Espere aí: eu nunca descartei o poder do Estado! Sempre digo que há três setores-chave a considerar: poder do Estado, poder comercial e poder técnico. O que de fato afirmo é que, historicamente, só os dois primeiros setores preocuparam as pessoas. Minha humilde sugestão é que também existe um nível de organização puramente material e maquinal, ou seja, o nível dos sistemas tecnológicos. Este é o nível “não humano” e eu afirmo que ele tem influência real, está imbuído com valores políticos reais (tanto bons como maus) e assim por diante. Em outras palavras, se a pergunta fosse “como o controle é estabelecido e mantido em redes distribuídas como a internet?”, eu diria que não é possível responder essa pergunta se você pensar apenas no poder do Estado e das empresas pontocom. Para responder, é preciso levar em conta coisas como os protocolos internet, que têm sua própria lógica de organização e controle – e essa lógica não tem substancialmente nada a ver com poder comercial ou com poder do Estado.
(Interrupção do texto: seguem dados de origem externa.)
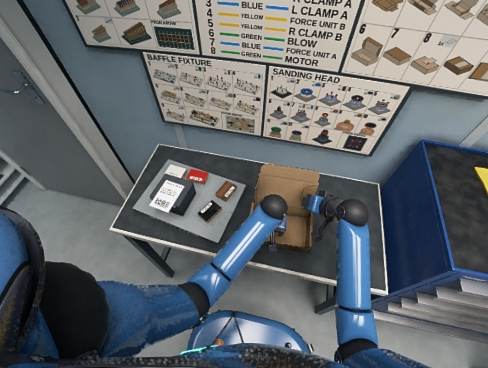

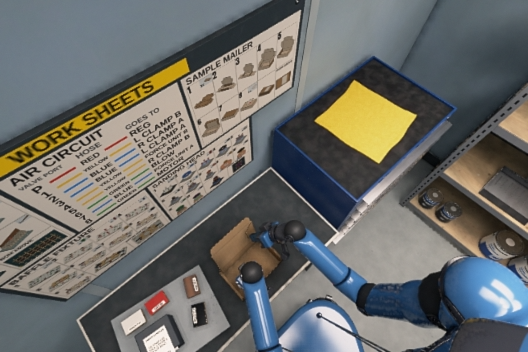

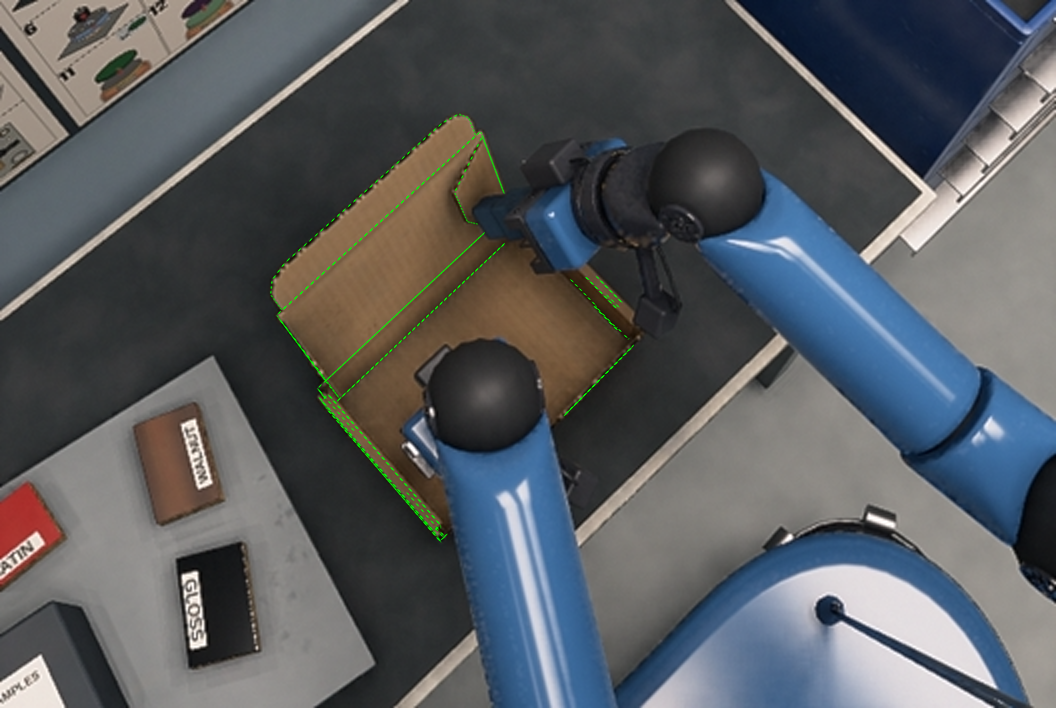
Como você vê o debate sobre propriedade intelectual? Está claro que as recentes leis draconianas aprovadas na Europa, assim como o DMCA estadunidense, visam ao controle do conteúdo na internet. Como a compreensão da estrutura técnica subjacente à internet pode ajudar os interessados no “novo” modelo econômico, pelo menos como instrumento da liberdade coletiva ou individual?
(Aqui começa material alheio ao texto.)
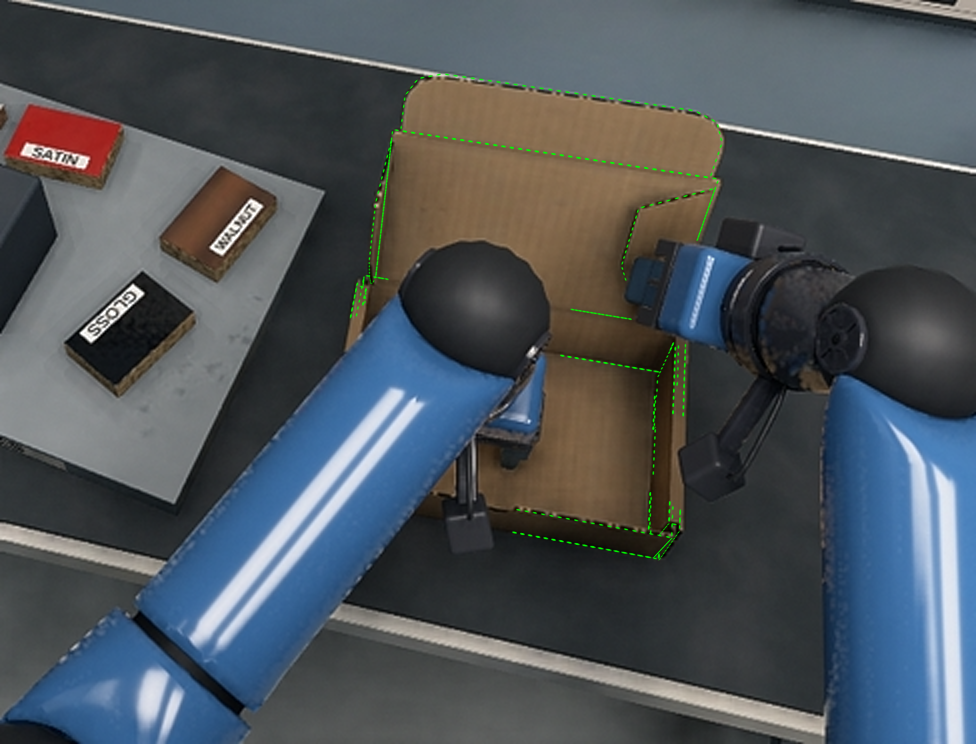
São estas as velhas e malditas táticas que os defensores da propriedade privada sempre adotaram: escassez artificial, circulação de commodities e violência patrocinada pelo Estado. Não tenho nada novo para oferecer sobre este assunto. Sabemos qual é o problema e sabemos qual é a solução, ou seja, eu não acho que propriedade intelectual seja uma questão “teórica” hoje. É uma questão prática: jogue fora os patrões e dê armas aos pobres. Já a segunda parte de sua pergunta é diferente – sim, estamos começando a ver o advento de uma série de novas ferramentas que são muito eficientes para derrubar ou pelo menos ameaçar o sistema da propriedade privada. Penso em coisas como software de compartilhamento de arquivos e criptografia. São tecnologias poderosas, que realmente ameaçam os poderosos – razão pela qual a criptografia é tão cuidadosamente guardada pelo Estado e sua exportação proibida para certos países [nos EUA], assim como a exportação de certas munições sofisticadas também é proibida. É por isso que há uma energia tão intensa dirigida contra o compartilhamento, tanto pelo Estado como por interesses comerciais. Mas a internet pode “rotear ao redor” de problemas como essas leis draconianas de propriedade intelectual. E eu acho isso muito bom.
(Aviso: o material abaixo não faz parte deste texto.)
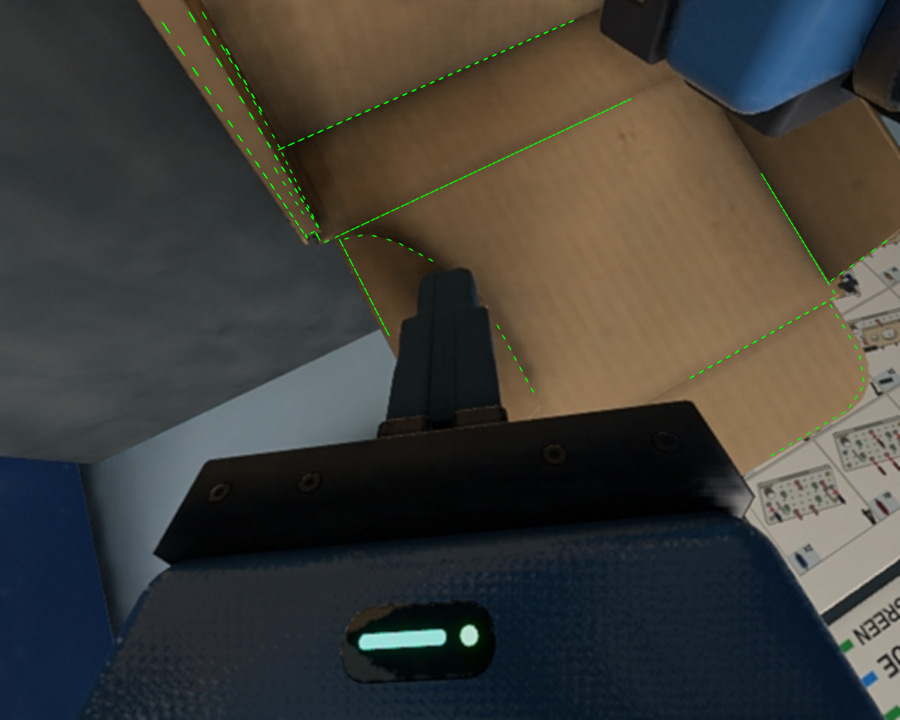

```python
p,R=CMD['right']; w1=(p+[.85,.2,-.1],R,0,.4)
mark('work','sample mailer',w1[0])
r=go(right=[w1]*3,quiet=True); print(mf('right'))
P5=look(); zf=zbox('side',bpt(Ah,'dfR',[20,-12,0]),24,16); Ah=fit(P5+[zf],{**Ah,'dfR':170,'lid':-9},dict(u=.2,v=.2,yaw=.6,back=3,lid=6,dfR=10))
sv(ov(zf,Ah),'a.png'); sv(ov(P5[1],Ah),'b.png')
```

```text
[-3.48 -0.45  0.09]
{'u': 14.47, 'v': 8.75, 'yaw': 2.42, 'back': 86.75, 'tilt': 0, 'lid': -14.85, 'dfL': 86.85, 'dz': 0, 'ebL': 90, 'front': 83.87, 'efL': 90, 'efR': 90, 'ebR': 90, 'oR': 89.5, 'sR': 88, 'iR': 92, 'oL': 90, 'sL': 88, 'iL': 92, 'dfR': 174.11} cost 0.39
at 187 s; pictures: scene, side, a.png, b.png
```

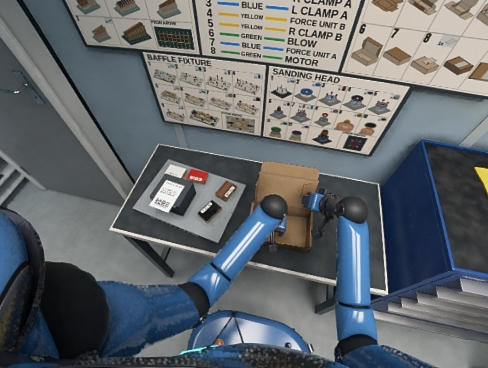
Nesse quadro, ainda é possível falar de liberdade na internet?
Depende do que se entende por liberdade. Se você entende liberdade como o oposto de controle, na internet há controle e liberdade ao mesmo tempo. Se pensa em liberdade como o contrário de sistemas fechados… não gosto de perguntas sobre aberto ou fechado, livre ou restrito. Os temas da luta política, hoje, não são disciplina ou proibição mas liberação, individualidade, aceleração das ações humanas em vez de sua limitação, aumento da transparência. O C, no protocolo TCP/IP, significa controle. Não se refere a um ambiente mais fechado ou mais aberto. É como a gravidade, é um princípio de como o sistema opera. Por outro lado, é importante fazer uma distinção exata entre padrões abertos e proprietários. Os padrões abertos são quase sempre melhores, não só tecnicamente, mas porque têm menos bugs e melhor design. E também do ponto de vista de justiça social, porque tendem a ser não-comerciais. O suporte a padrões abertos é o correto. Mas a partir do momento em que você se coloca do lado dos sistemas abertos é que surge a verdadeira pergunta: o que é uma rede distribuída? Como se estabelecem o controle e a organização neste tipo de sistema? Se, amanhã, os militares estadunidenses migrarem para uma rede de padrões abertos, a questão política estaria resolvida? Não. Nós ainda não conseguimos entender como o poder existe em um sistema de redes abertas. Já respondemos a primeira pergunta, que é importante. Mas há muitas outras que precisam ser respondidas.